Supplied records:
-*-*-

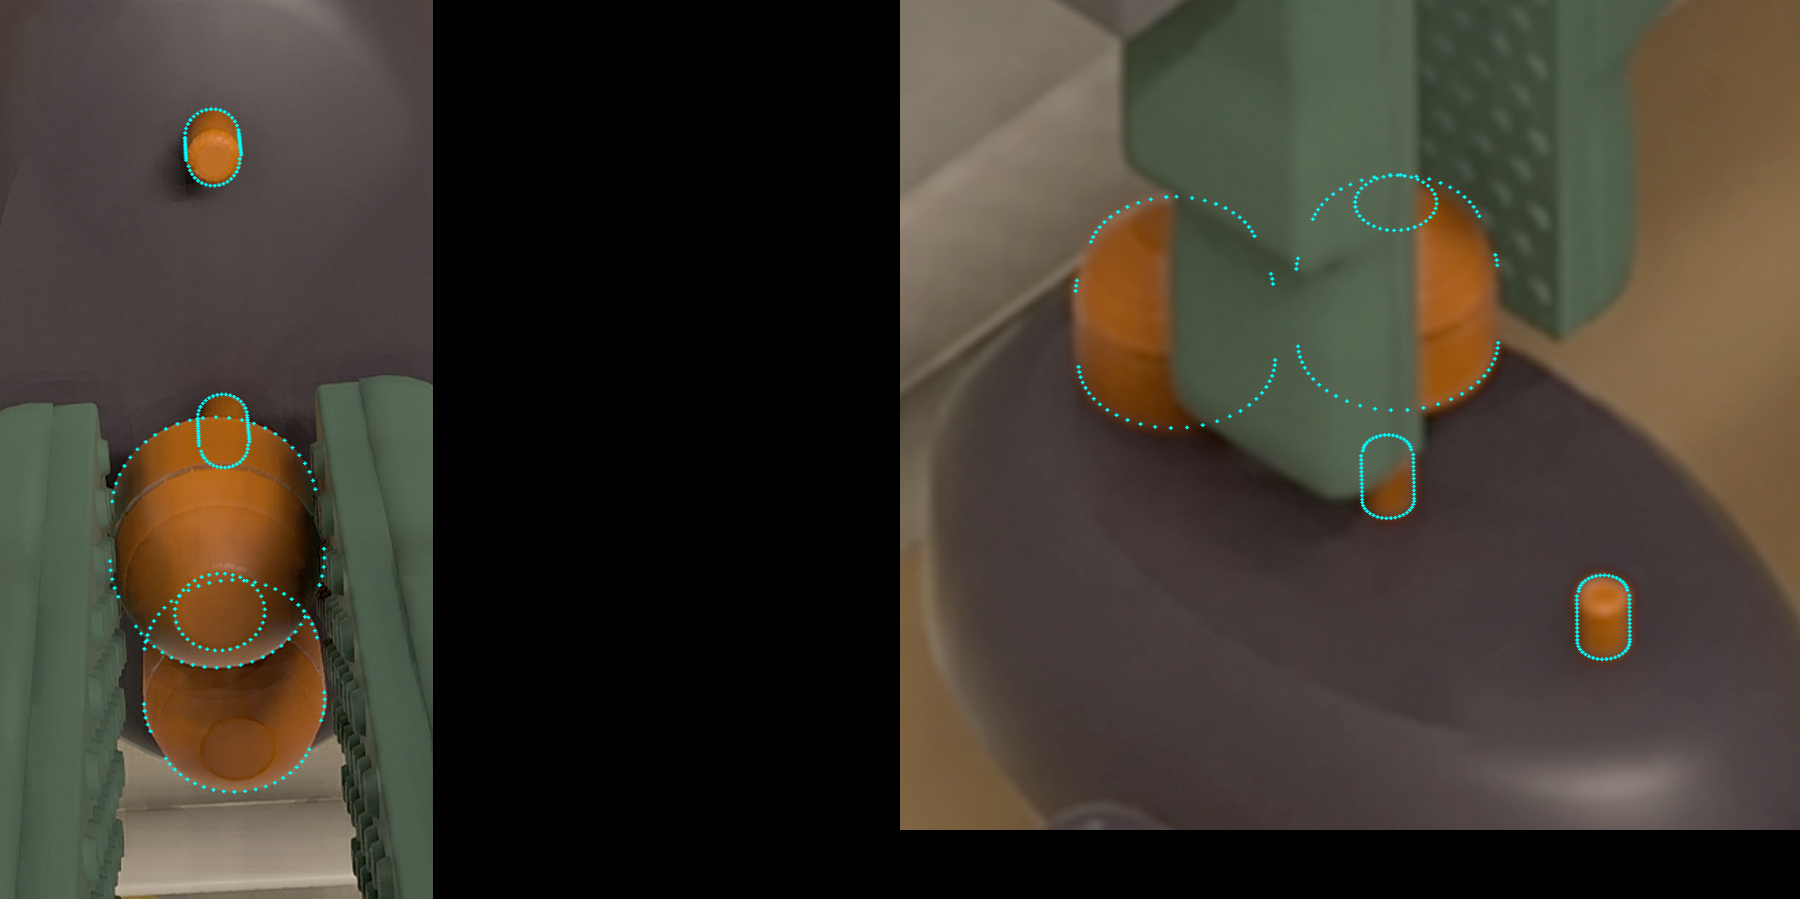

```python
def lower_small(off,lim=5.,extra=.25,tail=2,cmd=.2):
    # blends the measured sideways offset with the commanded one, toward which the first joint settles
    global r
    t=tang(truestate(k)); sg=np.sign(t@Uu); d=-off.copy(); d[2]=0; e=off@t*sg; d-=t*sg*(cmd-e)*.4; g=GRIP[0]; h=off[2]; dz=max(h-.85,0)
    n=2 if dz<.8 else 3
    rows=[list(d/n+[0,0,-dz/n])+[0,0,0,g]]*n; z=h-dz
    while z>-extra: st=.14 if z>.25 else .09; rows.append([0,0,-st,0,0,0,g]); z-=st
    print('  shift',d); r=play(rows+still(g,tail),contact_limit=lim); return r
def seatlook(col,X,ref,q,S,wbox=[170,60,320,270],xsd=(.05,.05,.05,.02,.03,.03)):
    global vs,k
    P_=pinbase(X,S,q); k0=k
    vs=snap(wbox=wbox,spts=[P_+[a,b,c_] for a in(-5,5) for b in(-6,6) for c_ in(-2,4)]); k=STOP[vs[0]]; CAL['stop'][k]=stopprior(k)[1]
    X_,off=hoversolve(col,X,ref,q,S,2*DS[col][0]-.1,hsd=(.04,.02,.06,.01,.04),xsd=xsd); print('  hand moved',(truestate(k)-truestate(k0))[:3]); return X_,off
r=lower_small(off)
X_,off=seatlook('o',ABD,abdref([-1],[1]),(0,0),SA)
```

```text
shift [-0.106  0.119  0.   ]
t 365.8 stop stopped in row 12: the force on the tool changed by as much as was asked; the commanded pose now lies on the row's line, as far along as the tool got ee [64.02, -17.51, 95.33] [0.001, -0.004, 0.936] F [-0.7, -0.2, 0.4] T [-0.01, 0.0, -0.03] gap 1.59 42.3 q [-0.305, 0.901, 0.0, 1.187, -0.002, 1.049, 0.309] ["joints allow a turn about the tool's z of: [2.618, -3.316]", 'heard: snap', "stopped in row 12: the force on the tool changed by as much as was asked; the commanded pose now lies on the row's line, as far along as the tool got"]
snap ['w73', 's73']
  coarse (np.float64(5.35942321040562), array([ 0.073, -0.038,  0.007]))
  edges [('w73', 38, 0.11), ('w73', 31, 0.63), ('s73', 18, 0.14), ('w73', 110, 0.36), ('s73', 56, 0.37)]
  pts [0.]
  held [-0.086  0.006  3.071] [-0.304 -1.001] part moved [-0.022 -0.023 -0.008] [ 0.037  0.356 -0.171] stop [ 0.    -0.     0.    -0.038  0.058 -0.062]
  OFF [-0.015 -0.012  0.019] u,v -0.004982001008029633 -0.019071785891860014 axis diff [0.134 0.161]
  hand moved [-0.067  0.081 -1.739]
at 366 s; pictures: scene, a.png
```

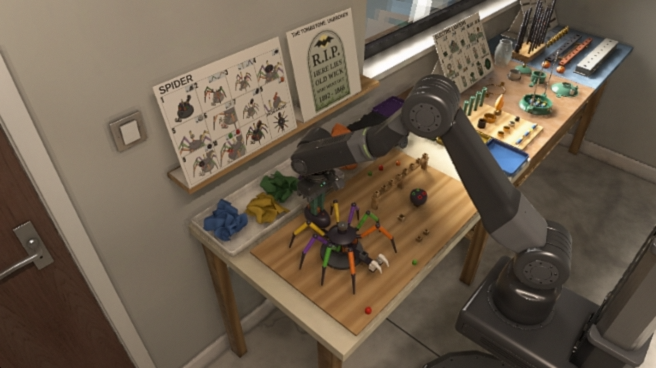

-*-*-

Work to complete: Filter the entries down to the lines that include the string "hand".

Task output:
    X_,off=hoversolve(col,X,ref,q,S,2*DS[col][0]-.1,hsd=(.04,.02,.06,.01,.04),xsd=xsd); print('  hand moved',(truestate(k)-truestate(k0))[:3]); return X_,off
  hand moved [-0.067  0.081 -1.739]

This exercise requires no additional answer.